A recurrent theme is how heavy time can weigh when alone. She feels her isolation more sharply during what was meant to be a restorative break at a friend's vacant country house, and notes, "Solitude demands a precise assessment of time, I've always understood this. It's like the money in your wallet: you have to know how much time you need to kill, how much to spend before dinner, what's left over before going to bed."

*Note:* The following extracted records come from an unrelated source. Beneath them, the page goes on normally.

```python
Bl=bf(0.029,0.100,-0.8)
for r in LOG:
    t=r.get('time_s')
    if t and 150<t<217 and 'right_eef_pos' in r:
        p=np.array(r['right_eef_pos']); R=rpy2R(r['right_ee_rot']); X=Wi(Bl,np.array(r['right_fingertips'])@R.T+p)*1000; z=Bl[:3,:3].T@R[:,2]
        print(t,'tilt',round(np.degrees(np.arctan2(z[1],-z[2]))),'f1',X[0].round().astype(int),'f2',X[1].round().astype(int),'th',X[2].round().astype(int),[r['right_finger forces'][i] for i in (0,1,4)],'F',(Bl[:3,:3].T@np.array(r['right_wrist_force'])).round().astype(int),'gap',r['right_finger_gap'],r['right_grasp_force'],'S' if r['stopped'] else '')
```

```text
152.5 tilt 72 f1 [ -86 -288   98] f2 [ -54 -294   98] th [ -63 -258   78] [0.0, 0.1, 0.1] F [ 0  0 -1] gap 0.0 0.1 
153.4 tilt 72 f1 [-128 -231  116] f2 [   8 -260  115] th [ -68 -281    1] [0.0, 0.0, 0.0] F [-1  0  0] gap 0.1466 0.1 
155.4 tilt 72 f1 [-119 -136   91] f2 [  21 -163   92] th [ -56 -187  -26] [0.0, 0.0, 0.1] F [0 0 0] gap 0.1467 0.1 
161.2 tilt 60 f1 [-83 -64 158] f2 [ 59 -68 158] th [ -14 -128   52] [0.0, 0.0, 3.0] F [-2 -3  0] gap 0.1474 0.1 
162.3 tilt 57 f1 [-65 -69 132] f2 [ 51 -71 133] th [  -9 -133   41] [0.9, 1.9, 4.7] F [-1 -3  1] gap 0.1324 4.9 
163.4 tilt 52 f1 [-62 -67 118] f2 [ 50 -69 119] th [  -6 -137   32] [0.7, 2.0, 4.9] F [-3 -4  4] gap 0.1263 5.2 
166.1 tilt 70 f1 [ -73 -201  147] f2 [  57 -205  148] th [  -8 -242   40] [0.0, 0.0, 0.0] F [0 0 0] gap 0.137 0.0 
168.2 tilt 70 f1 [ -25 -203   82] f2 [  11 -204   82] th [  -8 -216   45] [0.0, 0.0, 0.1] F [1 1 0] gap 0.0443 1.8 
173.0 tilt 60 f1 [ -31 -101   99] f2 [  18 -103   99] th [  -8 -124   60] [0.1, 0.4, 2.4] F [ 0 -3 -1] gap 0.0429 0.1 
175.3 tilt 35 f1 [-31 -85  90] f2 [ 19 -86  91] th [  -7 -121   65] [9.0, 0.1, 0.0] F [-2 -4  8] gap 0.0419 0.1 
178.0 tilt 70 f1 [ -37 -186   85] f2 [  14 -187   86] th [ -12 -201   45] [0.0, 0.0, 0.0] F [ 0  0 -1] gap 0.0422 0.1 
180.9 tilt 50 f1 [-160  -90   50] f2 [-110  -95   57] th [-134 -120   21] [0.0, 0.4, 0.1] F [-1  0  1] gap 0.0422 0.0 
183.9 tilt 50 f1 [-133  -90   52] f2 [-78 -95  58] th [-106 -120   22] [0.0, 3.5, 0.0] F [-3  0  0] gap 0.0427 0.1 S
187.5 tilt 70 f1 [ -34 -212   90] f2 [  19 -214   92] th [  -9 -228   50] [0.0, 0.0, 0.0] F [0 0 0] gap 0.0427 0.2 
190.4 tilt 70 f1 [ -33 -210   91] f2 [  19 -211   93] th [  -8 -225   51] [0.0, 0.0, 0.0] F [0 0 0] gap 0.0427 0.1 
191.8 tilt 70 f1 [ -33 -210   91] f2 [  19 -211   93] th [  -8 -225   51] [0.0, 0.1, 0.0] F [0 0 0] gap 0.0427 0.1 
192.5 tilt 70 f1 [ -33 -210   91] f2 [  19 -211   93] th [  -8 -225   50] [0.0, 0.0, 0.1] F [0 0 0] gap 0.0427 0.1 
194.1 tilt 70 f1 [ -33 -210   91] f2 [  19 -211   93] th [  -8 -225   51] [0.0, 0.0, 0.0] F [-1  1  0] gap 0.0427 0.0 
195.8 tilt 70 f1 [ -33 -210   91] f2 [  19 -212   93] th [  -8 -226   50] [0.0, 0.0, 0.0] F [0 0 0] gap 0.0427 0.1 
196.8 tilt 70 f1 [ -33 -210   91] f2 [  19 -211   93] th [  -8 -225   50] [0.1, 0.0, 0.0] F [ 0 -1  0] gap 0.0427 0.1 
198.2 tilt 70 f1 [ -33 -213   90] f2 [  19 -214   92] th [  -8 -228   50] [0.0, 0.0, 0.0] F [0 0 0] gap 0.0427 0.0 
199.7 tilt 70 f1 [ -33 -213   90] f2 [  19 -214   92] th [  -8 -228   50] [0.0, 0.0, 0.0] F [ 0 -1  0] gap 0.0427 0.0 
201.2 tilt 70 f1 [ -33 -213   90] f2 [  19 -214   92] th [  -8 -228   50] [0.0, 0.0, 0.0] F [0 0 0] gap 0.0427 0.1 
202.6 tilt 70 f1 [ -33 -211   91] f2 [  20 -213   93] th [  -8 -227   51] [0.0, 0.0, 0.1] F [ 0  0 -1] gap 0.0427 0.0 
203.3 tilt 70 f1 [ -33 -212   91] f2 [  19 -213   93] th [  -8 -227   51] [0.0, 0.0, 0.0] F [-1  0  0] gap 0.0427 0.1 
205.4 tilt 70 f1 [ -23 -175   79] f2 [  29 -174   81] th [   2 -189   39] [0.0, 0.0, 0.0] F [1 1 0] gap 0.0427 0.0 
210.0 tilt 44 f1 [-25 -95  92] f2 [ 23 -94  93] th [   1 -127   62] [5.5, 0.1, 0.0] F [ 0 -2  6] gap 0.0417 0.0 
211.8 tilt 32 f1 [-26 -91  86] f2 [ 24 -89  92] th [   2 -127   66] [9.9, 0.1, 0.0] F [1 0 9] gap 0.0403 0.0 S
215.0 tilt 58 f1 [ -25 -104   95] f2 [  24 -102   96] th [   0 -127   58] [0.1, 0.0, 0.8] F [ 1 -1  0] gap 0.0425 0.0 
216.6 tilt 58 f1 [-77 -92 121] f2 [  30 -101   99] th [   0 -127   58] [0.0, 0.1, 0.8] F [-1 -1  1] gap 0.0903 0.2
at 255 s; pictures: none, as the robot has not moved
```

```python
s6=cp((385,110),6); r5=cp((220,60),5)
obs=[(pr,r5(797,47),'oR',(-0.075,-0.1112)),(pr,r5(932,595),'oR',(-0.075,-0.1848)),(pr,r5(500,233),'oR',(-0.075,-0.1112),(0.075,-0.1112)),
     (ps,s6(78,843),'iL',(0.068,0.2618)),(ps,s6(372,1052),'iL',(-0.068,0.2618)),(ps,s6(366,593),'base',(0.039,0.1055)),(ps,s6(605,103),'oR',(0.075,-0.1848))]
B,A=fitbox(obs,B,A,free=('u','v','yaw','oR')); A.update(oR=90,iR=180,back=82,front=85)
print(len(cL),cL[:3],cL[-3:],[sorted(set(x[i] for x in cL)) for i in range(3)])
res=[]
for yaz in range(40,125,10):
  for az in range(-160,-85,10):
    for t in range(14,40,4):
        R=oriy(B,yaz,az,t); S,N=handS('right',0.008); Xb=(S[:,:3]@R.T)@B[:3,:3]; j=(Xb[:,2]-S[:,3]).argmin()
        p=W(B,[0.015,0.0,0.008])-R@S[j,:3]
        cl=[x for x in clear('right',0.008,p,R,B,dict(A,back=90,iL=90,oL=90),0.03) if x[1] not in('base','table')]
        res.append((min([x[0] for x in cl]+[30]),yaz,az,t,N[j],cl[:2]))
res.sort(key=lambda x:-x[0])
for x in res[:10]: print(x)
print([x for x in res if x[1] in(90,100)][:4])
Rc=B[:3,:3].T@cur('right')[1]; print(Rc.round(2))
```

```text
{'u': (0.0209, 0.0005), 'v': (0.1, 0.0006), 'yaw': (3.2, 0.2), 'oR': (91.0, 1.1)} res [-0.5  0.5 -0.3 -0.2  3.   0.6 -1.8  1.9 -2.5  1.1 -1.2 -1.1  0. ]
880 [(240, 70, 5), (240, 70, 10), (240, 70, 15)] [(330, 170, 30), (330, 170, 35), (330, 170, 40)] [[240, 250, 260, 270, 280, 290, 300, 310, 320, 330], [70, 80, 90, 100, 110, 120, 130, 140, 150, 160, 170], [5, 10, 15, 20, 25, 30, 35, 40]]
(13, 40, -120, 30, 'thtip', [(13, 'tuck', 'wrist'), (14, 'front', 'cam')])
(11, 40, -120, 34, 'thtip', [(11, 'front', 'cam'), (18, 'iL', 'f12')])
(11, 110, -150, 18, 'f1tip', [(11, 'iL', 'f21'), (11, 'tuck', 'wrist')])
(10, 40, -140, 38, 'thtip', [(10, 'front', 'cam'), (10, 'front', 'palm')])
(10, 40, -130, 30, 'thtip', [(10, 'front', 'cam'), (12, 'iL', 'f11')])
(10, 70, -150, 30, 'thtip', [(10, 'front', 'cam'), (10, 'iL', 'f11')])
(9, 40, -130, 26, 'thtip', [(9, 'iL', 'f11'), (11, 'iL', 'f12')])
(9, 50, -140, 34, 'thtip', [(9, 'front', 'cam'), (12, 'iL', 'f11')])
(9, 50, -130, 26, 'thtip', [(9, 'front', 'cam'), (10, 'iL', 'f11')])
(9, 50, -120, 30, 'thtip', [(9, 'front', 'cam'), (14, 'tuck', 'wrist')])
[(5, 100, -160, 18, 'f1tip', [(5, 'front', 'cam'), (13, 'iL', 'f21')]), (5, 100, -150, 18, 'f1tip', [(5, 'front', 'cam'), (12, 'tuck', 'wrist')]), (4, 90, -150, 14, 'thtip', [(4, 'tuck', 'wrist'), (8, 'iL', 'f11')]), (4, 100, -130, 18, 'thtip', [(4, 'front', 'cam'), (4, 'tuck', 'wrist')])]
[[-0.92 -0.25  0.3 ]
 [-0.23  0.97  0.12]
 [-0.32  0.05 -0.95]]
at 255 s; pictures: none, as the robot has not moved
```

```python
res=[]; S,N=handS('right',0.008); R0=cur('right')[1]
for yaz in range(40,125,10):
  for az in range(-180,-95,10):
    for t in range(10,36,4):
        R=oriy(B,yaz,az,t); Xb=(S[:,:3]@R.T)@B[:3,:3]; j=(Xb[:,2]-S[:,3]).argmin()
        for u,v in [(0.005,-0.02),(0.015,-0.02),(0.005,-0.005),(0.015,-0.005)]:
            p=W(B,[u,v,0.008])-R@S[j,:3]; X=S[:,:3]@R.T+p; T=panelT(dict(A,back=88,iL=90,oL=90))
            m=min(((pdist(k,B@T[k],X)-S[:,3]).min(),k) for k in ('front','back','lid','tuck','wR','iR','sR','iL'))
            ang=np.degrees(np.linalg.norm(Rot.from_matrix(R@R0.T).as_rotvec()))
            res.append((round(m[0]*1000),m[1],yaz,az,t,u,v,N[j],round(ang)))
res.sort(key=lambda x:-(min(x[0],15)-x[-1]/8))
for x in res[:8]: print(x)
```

She reflects repeatedly on her unhappy childhood — laying blame on both parents, but especially bitter that her passive father never felt it was his business to protect her from her mother's vicious rages. In "On the Couch," she recalls her dissatisfying (and clearly unsuccessful) year of therapy: "Every session was like the start of a novel abandoned after the first chapter."
We learn that her "spartan life" has included multiple lovers, many of them married or duplicitous. Her attraction to a friend's husband provides a frisson of suspense as she wonders "what it would be like to take things a step further" than their "chaste, fleeting bond."
Like many accustomed to their own sovereignty, this woman does not suffer fools gladly. She is easily annoyed by colleagues and strangers, including another dinner party guest at whom, to her mortification, she lashes out over a disagreement about a film.
As always, Lahiri writes with subtlety and delicacy. There is movement in her prose that reflects the subtle movement in her narrator's life. Whereabouts is the literary equivalent of slow cooking; it demands patience. Shifts between shadow and light, emptiness and fulfillment, irritation and enjoyment, and stasis and change carry us along as this hampered woman gradually resolves to "push past the barrier" that has long impeded her way in the world. As for Lahiri, she is a writer who obviously relishes pushing past barriers, including those she herself erects.